What Are You Waiting For? A Study of Resident Physician-Parent Communication in a Pediatric Emergency Department
Study objective
This study measures the degree to which parents of patients, in the course of evaluation and treatment in a pediatric emergency department (ED), could report what they were waiting for.
Methods
Brief in-person interviews were conducted with parents of nonemergency patients during an ED visit. After the patient had been seen by a resident physician and evaluation and treatment were in progress, parents were asked to report what they were waiting for. The patient’s physician was also asked to report what the patient was waiting for. These answers were compared and coded as complete agreement, partial agreement, or disagreement. Association between lack of agreement and patient factors (age, sex), parent factors (sex, education, age), physician factors (sex, postgraduate year), and system factors (wait time, time of day, number of patients in the department) was examined. Logistic regression was used to calculate adjusted odds ratios.
Results
A total of 200 paired surveys were included in the data analysis. Two thirds of parental reports completely agreed with physician reports, 11.5% partially agreed, and 21.5% completely disagreed.
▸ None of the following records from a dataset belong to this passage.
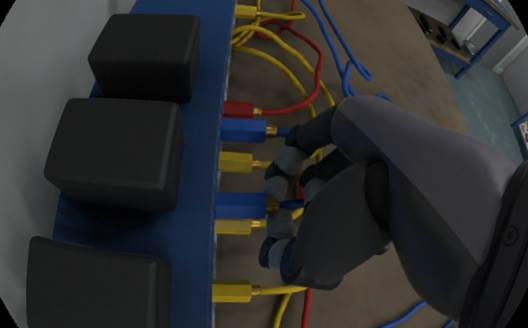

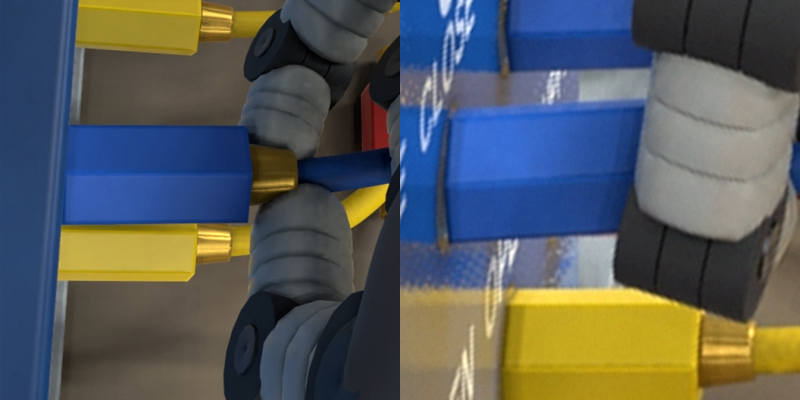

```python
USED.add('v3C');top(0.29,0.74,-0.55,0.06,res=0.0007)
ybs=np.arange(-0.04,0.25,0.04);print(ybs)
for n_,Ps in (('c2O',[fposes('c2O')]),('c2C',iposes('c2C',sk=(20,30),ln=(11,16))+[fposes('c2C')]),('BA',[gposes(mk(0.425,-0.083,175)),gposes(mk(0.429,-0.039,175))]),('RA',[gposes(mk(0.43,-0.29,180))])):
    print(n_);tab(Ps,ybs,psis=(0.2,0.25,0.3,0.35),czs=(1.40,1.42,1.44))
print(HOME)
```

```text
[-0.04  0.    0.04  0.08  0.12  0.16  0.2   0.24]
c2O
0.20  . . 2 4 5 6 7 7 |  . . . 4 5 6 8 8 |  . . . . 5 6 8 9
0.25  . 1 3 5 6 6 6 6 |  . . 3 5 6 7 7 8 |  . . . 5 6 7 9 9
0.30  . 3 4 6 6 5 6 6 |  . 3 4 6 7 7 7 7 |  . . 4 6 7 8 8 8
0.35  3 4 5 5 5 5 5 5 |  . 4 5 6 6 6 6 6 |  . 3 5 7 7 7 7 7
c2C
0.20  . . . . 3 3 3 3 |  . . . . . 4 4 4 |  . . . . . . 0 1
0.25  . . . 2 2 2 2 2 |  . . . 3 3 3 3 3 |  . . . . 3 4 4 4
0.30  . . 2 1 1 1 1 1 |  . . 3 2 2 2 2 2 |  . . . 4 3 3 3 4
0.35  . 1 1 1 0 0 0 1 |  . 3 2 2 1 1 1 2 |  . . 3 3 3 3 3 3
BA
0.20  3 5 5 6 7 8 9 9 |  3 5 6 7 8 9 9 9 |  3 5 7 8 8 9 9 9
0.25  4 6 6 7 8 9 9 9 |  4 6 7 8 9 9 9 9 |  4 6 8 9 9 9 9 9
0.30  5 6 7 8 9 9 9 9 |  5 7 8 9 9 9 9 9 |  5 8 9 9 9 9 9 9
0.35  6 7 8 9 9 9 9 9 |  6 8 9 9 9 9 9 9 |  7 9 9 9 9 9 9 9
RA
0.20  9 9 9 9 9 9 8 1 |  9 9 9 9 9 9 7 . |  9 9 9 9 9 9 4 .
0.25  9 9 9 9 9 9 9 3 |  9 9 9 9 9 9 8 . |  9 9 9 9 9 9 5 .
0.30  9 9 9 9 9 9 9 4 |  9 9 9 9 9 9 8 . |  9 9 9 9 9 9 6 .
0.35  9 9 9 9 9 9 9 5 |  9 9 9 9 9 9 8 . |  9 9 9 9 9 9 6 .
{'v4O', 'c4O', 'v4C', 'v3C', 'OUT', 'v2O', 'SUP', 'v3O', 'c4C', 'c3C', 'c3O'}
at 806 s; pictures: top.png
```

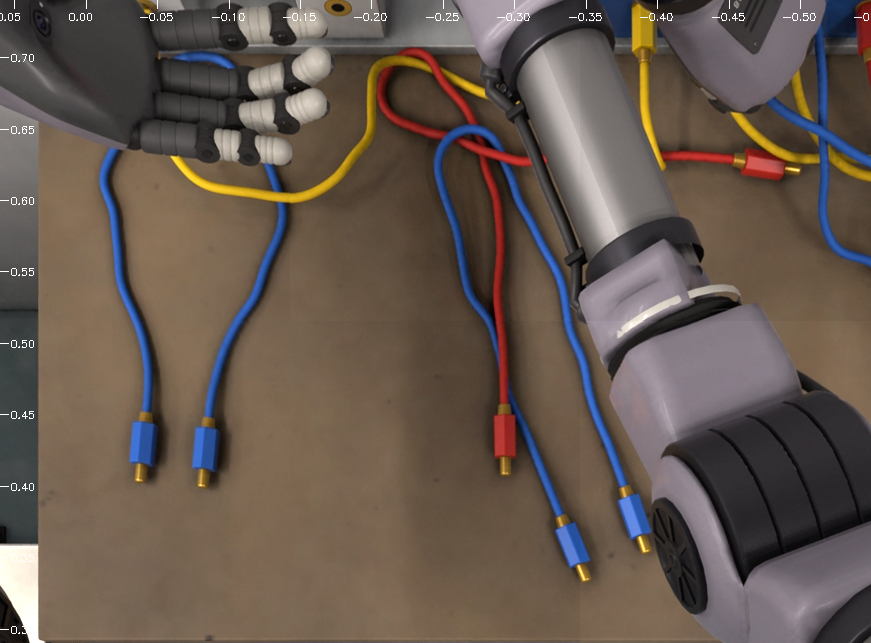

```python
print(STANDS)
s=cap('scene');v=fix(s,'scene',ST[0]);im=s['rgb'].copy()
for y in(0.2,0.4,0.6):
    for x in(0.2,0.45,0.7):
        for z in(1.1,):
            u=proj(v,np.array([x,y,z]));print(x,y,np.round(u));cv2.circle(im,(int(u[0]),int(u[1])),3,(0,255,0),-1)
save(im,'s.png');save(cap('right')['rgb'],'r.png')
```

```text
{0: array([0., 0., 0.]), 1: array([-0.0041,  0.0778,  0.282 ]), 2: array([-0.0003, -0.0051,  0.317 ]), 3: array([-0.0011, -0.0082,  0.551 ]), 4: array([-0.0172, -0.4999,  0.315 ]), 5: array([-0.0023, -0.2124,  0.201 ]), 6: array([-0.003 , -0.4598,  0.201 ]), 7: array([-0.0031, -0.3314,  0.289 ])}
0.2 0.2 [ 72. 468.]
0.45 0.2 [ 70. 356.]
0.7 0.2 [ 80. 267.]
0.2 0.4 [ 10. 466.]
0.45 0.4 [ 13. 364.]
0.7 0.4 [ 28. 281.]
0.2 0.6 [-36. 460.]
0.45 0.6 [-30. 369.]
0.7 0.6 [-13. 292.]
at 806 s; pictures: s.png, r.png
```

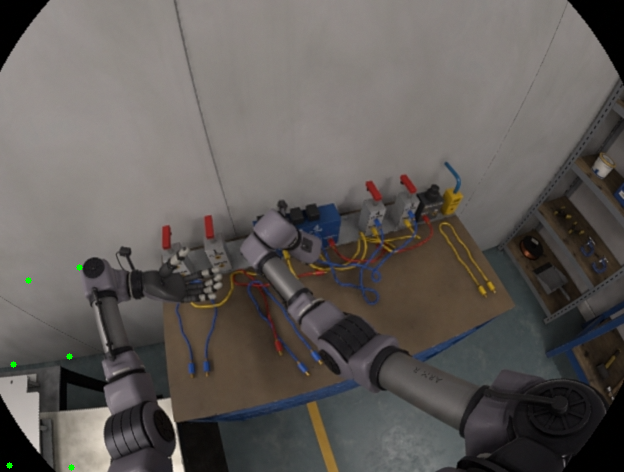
Multivariate analysis revealed that disagreement between resident physician and parents was associated with parental educational level and physician training level. Parents with less than a high school education were more than 9 times more likely to disagree than those with at least some college education (odds ratio 9.3; 95% confidence interval [CI] 2.4 to 35.7). As the postgraduate level of the physician decreased, disagreement was more common; disagreement for patients of postgraduate level 1 residents was 5 times more likely (95% CI 1.8 to 14.5) than that of postgraduate level 3 and higher residents.
Conclusion
As measured by asking the question “what are you waiting for,” significant communication gaps were identified between physicians and the parents of their patients in this emergency department. One in five parents could not report what they were waiting for. Factors such as lower parental education and less physician experience increase the risk of such a gap. Further work in defining the source of the ineffective communication and interventions to remediate the problem is needed.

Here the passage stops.